If you've ever bought anything from Hewlett-Packard Co., you probably haven't given the company's logo much thought. But making sure that thin plastic strip gets stamped on every product is always on Corey Billington's mind.

Last November, the company started buying its logos through a private marketplace that Billington, HP's vice president of supply chain services, helped establish between four plastics manufacturers and the 49 contractors that make HP's products. While the logo is hardly the most critical component, if that supply chain were to break down, Billington figures Chairman and CEO Carly Fiorina would be calling. "It would be an unpleasant conversation," he says. "[She'd say], 'You know, we don't ship products without our logos on them.'" Billington and his staff spent more than two years building the private network called GetSupply and training its manufacturing partners and internal procurement professionals to use it. He estimates the network has trimmed 30 percent from the cost of the logos a US$7.5 million savings off an annual $25 million expense. Now HP is adding its memory suppliers to the exchange. Sharing demand and production data with a finite set of suppliers makes economic sense, says Billington. The private exchange lets HP referee the marketplace, ensuring a steady supply of parts and more efficiently distributing the workload among its suppliers.

Executives in other industries are now deciding whether they should build their own B2B marketplaces or participate in public trading hubs as investors or simply users. As dozens of public exchanges fold and dozens more struggle with profitability, conventional wisdom says smart companies should cement connections with current suppliers and customers, but that wisdom is only partly true. The solution should depend on your business needs.

Looking at a few companies in a single industry such as electronics manufacturing shows CIOs taking diverse approaches to exchanges. When trading proprietary information such as product design or forecasting data with established customers and suppliers, those companies opt for private marketplaces. When buying and selling commodities or finding new trading partners, they turn to a public exchange. And many companies also do business in both environments.

Public exchanges, including established ones like the steel industry's e-Steel, hope to boost revenues by hosting private supply networks for their members. At a recent conference, Mohan Sawhney, McCormick Tribune professor of e-commerce and technology at Northwestern University's Kellogg Graduate School of Management in Evanston, Ill., predicted such hybrid exchanges would become the "markets of the future."

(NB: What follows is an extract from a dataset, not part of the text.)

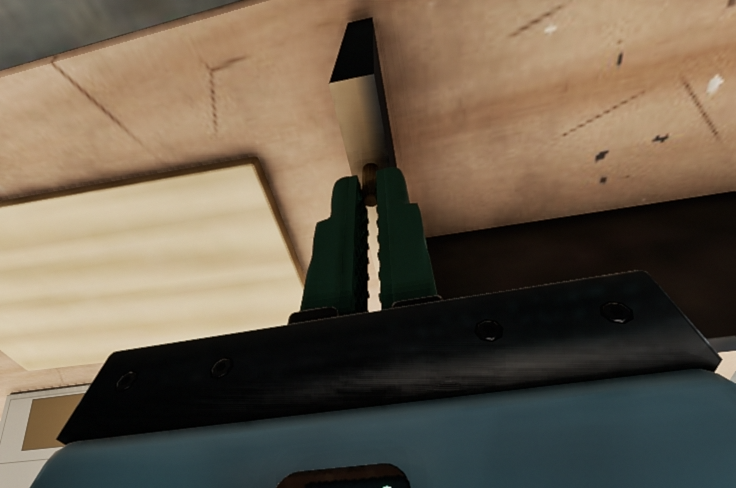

Whether or not to take advantage of those emerging services is "one of the strategic decisions a CIO needs to make," says HP's Billington. "Let's think about the most private of private exchanges, a one-on-one. When I talk to the Converge people, they say, whatever we pay [for that capability], they'll do it for 20 percent less. We'll have to think carefully about that." HP was one of 15 companies that helped found Converge Inc., a public exchange for technology and electronics manufacturers. As HP was building its private GetSupply exchange, the company divested itself of another trading network it had built to buy and sell parts at auction. The network, called Trading Hubs, became the online auction system used by Converge. HP now pays Converge to procure scarce parts and liquidate excess inventory.

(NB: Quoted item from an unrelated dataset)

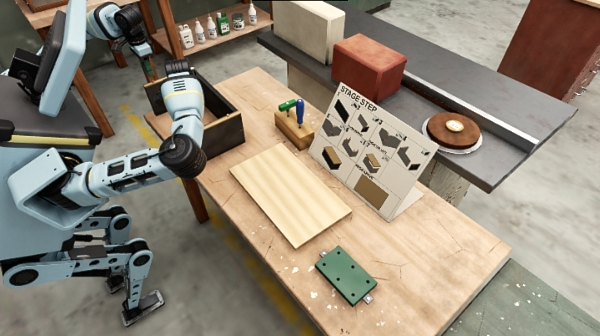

The interlocking decisions of buyers and suppliers will determine which trading environments take hold during the next few years. "The conditions are not unlike what they've always been for a company to [decide] whether it's to their advantage to deploy a technology," says Joan Harbin, research director of AMR Research Inc.'s B2B marketplaces practice in Boston. "One consideration is what are your competitors doing? Another is what does it cost?"